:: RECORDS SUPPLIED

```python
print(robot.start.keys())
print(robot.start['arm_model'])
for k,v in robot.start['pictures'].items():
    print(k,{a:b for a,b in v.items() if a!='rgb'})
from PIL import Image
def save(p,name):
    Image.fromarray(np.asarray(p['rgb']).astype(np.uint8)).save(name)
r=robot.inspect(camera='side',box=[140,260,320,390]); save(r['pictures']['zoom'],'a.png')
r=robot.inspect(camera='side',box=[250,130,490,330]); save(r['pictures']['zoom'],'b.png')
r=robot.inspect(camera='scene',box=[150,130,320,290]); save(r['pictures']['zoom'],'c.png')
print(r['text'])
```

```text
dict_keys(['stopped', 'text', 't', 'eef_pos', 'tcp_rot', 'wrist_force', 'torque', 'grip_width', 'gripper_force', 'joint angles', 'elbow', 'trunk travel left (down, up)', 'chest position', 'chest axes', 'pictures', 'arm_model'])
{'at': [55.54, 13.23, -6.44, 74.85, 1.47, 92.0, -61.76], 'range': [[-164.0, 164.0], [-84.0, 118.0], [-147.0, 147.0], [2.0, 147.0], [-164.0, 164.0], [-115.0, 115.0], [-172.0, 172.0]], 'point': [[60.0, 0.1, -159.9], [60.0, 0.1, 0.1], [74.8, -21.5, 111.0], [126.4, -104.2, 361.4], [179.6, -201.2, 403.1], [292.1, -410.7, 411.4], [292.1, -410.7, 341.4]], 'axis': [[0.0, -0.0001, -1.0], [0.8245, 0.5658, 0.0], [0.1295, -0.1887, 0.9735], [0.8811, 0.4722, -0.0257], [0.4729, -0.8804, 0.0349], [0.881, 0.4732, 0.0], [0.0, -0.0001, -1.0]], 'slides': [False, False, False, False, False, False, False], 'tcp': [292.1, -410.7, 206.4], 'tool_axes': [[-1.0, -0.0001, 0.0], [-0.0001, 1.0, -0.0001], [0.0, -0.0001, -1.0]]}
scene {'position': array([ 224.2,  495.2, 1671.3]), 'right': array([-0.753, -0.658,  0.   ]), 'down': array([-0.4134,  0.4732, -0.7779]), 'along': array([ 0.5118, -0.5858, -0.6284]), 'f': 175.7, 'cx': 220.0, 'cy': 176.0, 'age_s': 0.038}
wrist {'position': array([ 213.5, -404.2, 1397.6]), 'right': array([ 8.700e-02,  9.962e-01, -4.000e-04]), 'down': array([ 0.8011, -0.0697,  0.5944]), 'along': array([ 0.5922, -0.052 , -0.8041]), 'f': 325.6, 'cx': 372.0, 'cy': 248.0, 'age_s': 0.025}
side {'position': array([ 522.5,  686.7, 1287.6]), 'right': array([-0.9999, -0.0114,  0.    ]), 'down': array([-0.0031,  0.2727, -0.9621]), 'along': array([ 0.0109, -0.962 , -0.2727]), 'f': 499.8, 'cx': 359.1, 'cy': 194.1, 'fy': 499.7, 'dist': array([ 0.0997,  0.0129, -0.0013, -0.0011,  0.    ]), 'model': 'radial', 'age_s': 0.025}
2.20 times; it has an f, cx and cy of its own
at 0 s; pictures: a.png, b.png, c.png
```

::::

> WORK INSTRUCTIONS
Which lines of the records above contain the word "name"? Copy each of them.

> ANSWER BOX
def save(p,name):
    Image.fromarray(np.asarray(p['rgb']).astype(np.uint8)).save(name)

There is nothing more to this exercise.